This recording is almost a decade old now. Its place however is 
                entrenched by virtue of excellent performances and a good recording, 
                fine booklet notes and a sensible programming policy. This means 
                that we get both Hartmann quartets juxtaposed with Eisler’s only 
                venture into the genre. 
                  
                Hartmann’s First Quartet was dedicated to Hermann Scherchen, whose 
                influence on contemporary composers is, I think, not yet fully 
                appreciated. Though completed in 1933 it had to wait until 1936 
                for its first performance which was given by the Végh Quartet 
                which also, incidentally, premičred the Second. It opens with 
                sighing figures, portamenti that sound vaguely folk-like, Semitic 
                perhaps, but could just as easily have a Magyar origin. These 
                falling figures recur throughout the tersely argued writing. Like 
                his exact contemporary 
Mátyás 
                Seiber, Hartmann shows the influence both of Berg and Bartók 
                at this time, the latter especially in terms of the rhythmic charge 
                that animates the seedbed of the music-making. But Hartmann’s 
                own individual voice is perfectly audible, not least in the rapt 
                Nocturnal that is the second movement, one that presages cool 
                unease – little soliloquies and unison passages enshrining both 
                reserve and taut dance themes alike. The bell-chimes in this movement 
                give the quartet its nickname, 
Carillon. The driven folk 
                and March themes of the finale are also not entirely unrelated 
                to the kind of thing that Seiber was doing – unleashing the potent 
                potential of pent up earthy dynamism. 
                  
                The Second Quartet was Hartmann’s last completed chamber work. 
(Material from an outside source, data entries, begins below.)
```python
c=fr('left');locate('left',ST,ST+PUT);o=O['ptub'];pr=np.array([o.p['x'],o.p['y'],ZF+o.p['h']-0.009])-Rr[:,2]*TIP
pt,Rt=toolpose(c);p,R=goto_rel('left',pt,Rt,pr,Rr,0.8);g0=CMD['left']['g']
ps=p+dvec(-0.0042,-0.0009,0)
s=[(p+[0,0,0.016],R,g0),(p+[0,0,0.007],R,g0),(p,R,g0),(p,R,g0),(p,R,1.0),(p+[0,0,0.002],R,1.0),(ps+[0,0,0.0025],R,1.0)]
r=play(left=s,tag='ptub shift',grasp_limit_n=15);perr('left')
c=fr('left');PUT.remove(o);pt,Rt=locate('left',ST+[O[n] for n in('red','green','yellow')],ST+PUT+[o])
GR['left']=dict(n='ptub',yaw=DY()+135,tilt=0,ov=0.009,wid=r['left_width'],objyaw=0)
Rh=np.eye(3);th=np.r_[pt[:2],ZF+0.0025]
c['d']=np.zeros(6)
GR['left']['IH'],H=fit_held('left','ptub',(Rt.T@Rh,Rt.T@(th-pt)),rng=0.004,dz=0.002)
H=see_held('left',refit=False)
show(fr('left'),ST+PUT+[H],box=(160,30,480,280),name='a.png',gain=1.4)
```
                It shares certain of the trajectories of the earlier work, not 
                least the concentrated melancholy of the opening introductory 
                section. The Toccata-like ensuing passages are harmonically and 
                polyphonically very much more advanced though than the 1933 quartet 
                and the central movement demonstrates the expanding expressive 
                depth of the writing. This is a Mahlerian lament of raptly sustained 
                length, thirteen minutes or so, and deeply moving in its cumulative 
                effect. The finale is brittly exciting with some mordant March 
                patterns and skittering solo voicings. Here too the music has 
                moved away from the more unambiguous influences of the 1933 quartet. 
                
                  
                The Eisler Quartet is a rather different kind of work, which offers 
                quite a brusque 12-tone take. The variational first movement is 
                unsettled – but logical, precise and controlled. Not surprisingly 
                the dance and March patterns that mark out these quartets make 
                an appearance in the second and final of Eisler’s two movement 
                quartet. Though there is a retrenchment and a calming around 2:40 
                in, the music then recovers its tensile drive before ending very 
                much unresolved and up in the air. 
                  
                This fine disc makes a strong case for these three quartets. If 
                you want an equally persuasive view of the First Quartet you can 
                try the Zehetmair Quartet on ECM 465 776-2 where it’s coupled 
                with Bartók’s Fourth. For Hartmann adherents a much more involved 
                look and a much more expensive one is offered by the recent three 
                CD release on 
Cybele 
                CYBKIG001. This set includes both Quartets
, the Little 
                Concerto for String Quartet and Percussion, the Chamber Concerto 
                for Clarinet, String Quartet and String Orchestra, and – fascinatingly 
                - adds documentary conversations and interviews with the composer 
                (c.1962) and also with his son, Dr. Richard P. Hartmann in 2009. 
                I admit this is more for the Hartmann specialist. For the generalist 
                this Nimbus release offers real rewards.